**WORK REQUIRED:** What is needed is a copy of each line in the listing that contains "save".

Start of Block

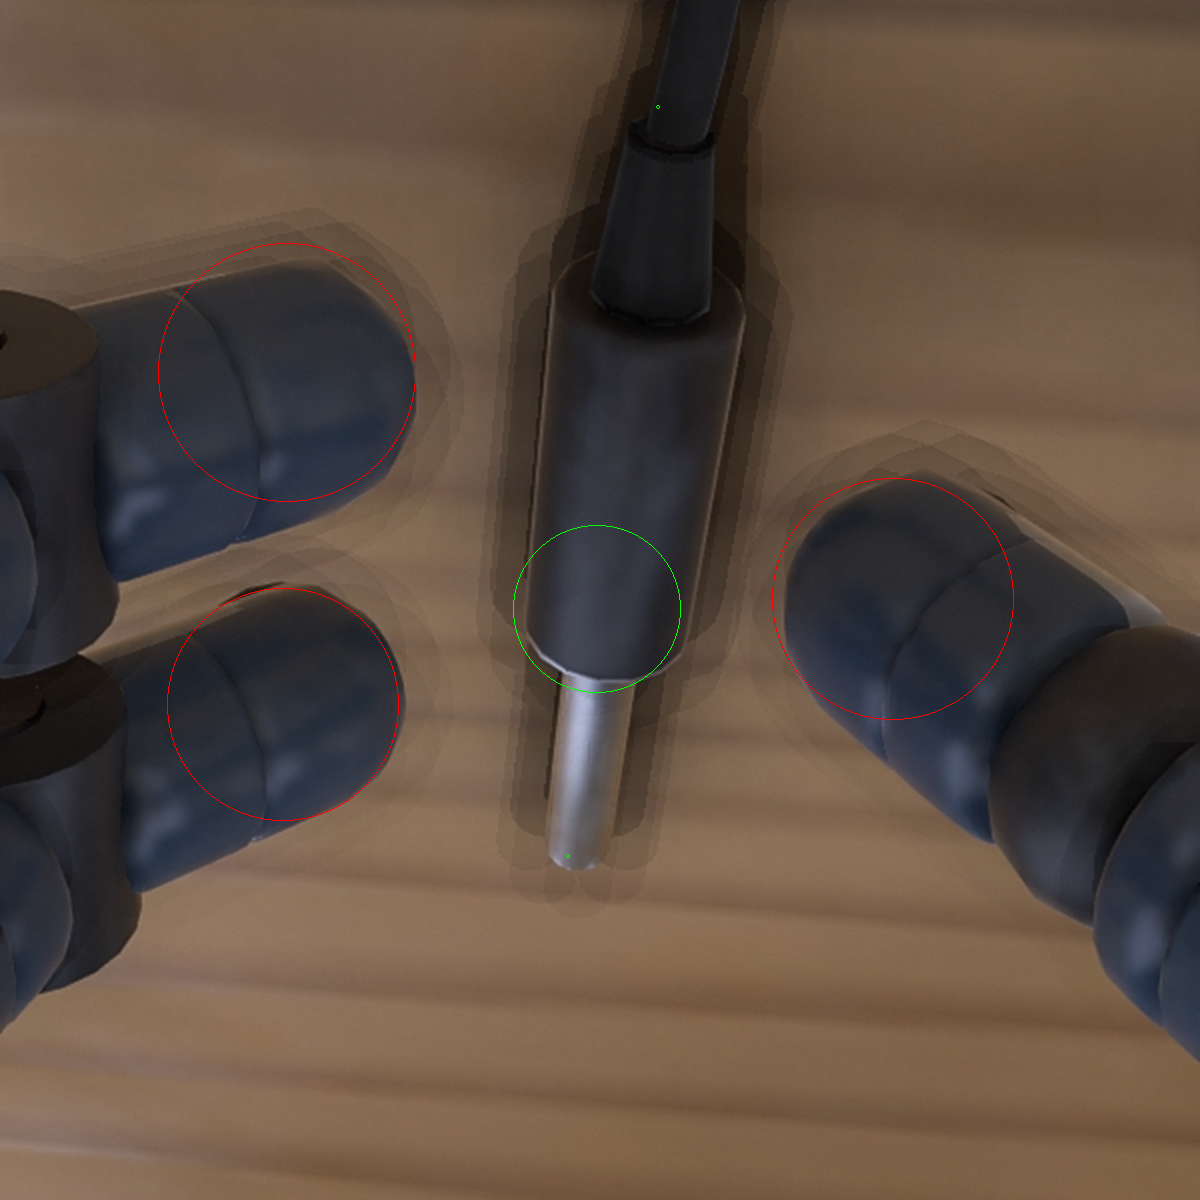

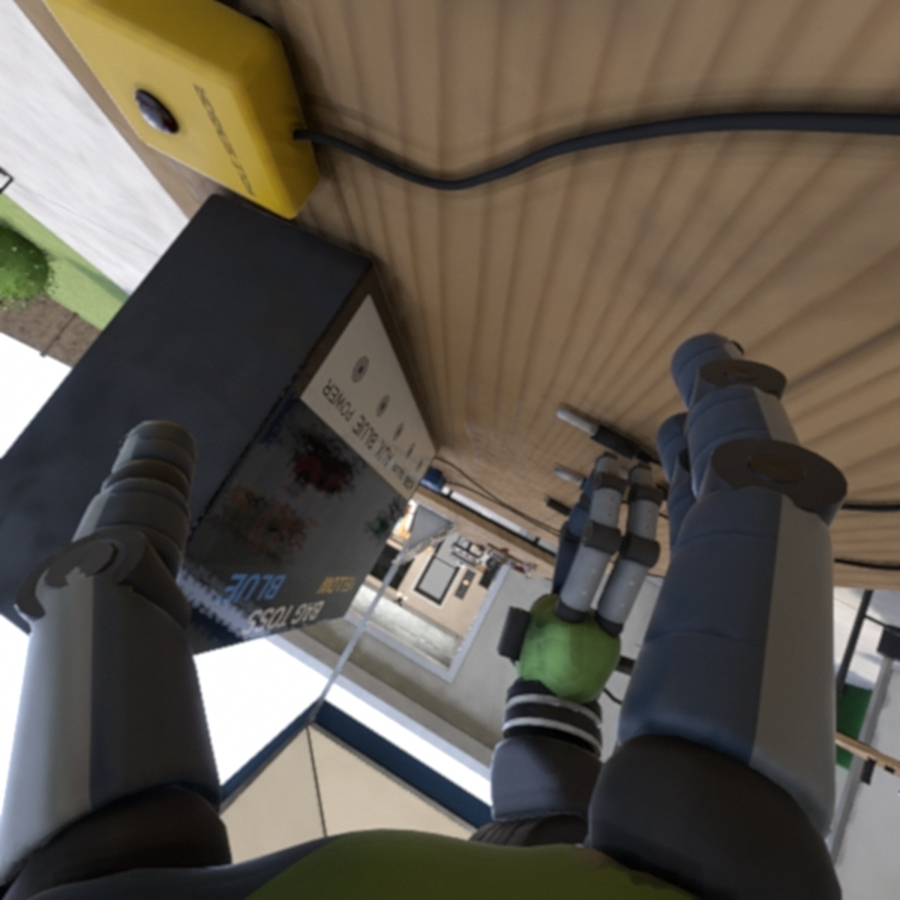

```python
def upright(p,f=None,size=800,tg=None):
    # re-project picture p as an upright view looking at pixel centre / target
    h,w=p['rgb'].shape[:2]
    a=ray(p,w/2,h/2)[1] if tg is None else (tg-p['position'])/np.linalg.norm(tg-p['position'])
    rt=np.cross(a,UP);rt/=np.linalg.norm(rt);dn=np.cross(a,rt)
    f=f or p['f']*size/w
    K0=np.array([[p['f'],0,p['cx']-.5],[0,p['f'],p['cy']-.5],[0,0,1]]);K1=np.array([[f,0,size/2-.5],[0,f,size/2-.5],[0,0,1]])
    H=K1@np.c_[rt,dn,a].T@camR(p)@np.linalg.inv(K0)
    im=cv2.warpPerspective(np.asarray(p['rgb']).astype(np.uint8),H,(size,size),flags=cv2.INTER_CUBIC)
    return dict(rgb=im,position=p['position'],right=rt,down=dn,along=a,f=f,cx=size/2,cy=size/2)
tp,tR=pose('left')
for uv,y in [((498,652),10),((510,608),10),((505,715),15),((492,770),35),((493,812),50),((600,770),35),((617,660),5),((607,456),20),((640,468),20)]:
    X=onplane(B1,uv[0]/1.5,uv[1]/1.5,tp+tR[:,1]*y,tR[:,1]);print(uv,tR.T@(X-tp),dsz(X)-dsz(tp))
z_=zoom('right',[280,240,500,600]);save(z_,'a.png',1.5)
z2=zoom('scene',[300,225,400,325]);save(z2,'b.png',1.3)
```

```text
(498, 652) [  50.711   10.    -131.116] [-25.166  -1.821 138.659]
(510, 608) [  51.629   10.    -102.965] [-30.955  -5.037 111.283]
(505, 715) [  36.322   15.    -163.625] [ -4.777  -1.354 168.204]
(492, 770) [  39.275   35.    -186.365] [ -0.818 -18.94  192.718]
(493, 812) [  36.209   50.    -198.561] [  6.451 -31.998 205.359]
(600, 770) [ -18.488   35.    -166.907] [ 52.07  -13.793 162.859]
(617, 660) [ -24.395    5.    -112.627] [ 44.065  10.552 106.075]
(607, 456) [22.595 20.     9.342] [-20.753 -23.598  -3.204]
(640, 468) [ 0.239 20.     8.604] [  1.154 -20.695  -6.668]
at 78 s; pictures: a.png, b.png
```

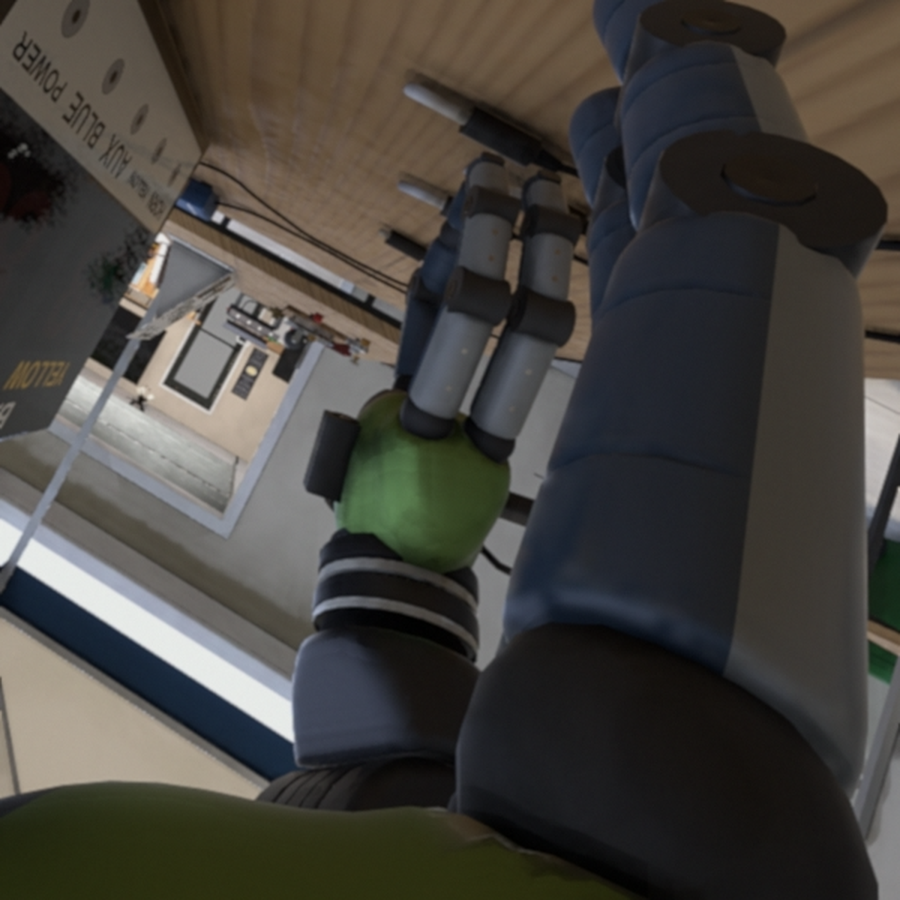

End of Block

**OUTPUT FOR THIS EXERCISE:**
z_=zoom('right',[280,240,500,600]);save(z_,'a.png',1.5)
z2=zoom('scene',[300,225,400,325]);save(z2,'b.png',1.3)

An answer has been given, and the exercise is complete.